Scott Diel said he had played earlier. He shot 66 — the ball rolls from here to Boulder City when fairways are hot and dry. He also said he saw a red-tailed hawk having a rabbit for breakfast.

As I was leaving for Gatorade and a swimming pool, a golf cart sputtered toward the practice green.

In a few minutes, an odd twosome, young men named Aaron and Ian, would make it six carts on Black Mountain. They had that frightened look in their eye, like Eli Wallach before Clint Eastwood shot him out of the hangman’s noose at the end of the spaghetti western.

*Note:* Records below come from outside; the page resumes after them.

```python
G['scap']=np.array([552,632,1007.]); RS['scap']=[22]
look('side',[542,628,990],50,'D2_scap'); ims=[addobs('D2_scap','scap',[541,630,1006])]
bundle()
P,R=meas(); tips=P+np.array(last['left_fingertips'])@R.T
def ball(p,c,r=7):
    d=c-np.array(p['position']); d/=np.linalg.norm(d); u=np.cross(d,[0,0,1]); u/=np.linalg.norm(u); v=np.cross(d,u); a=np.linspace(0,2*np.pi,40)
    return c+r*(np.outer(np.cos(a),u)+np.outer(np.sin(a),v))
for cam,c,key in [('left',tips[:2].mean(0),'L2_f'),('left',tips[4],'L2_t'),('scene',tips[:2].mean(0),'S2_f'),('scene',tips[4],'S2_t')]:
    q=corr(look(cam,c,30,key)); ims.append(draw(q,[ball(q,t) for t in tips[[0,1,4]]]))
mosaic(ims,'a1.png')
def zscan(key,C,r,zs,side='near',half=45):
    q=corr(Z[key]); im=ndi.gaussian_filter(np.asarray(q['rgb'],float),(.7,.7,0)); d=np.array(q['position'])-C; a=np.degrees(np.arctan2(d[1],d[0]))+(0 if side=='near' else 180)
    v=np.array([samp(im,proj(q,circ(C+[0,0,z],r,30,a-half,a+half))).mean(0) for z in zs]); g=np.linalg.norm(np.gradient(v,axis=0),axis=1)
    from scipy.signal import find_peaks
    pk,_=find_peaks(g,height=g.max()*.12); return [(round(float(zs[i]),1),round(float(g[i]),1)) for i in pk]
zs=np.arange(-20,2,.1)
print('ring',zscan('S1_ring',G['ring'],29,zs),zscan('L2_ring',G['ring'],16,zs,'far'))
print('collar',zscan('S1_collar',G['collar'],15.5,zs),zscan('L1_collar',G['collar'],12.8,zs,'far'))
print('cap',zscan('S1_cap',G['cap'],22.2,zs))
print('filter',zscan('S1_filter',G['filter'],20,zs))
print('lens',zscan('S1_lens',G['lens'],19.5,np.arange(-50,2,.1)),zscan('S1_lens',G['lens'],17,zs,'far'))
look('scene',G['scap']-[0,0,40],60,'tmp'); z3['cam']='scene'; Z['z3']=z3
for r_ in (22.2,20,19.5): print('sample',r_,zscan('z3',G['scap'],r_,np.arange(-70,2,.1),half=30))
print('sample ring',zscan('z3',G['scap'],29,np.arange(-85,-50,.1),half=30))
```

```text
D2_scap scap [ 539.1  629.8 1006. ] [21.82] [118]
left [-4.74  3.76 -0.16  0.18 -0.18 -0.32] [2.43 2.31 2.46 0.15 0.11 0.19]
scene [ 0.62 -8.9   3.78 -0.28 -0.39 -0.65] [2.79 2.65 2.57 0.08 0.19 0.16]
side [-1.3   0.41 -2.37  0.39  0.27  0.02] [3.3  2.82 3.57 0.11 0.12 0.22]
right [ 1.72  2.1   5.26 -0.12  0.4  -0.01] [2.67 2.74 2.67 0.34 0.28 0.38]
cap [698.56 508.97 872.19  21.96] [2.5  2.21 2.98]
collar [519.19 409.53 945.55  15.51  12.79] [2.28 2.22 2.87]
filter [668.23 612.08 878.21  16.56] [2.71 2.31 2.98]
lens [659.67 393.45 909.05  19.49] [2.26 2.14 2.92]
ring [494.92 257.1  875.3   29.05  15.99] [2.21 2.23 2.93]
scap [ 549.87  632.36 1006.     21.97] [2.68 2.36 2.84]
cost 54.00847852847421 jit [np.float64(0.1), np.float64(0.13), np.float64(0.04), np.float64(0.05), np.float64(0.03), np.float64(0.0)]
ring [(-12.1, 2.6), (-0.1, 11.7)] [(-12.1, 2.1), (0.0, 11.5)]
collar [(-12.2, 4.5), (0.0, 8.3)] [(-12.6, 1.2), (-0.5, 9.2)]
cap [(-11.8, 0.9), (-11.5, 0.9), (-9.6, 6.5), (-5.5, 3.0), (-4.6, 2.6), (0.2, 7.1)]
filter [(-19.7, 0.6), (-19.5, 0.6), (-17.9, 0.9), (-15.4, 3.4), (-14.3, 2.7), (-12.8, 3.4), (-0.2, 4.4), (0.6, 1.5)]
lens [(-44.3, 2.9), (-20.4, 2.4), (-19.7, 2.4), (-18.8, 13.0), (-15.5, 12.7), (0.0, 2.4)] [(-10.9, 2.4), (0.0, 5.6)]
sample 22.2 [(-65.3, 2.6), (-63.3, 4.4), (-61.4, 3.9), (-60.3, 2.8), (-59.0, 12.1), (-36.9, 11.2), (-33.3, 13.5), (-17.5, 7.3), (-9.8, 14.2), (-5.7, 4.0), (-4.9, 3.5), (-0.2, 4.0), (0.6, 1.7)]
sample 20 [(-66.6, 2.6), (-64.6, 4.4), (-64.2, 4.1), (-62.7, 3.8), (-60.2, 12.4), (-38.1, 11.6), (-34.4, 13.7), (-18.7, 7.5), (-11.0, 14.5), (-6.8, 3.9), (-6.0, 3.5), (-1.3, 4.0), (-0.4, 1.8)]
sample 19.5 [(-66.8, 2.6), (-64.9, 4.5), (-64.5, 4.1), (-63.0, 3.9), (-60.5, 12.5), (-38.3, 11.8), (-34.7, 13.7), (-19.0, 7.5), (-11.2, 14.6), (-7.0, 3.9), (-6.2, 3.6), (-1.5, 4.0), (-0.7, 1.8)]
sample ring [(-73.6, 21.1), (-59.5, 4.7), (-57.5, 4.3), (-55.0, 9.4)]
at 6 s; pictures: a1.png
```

The one named Aaron said he couldn’t hit a golf ball very well when it was cold outside, so he thought he might change his luck. He said their friends thought they were insane to be playing golf on a day like this. The one named Ian nodded and tried to act cool.

I checked the app on my cellphone. It still was 113 degrees. I wished them well, neglecting to mention the red-tailed hawk and the rabbit.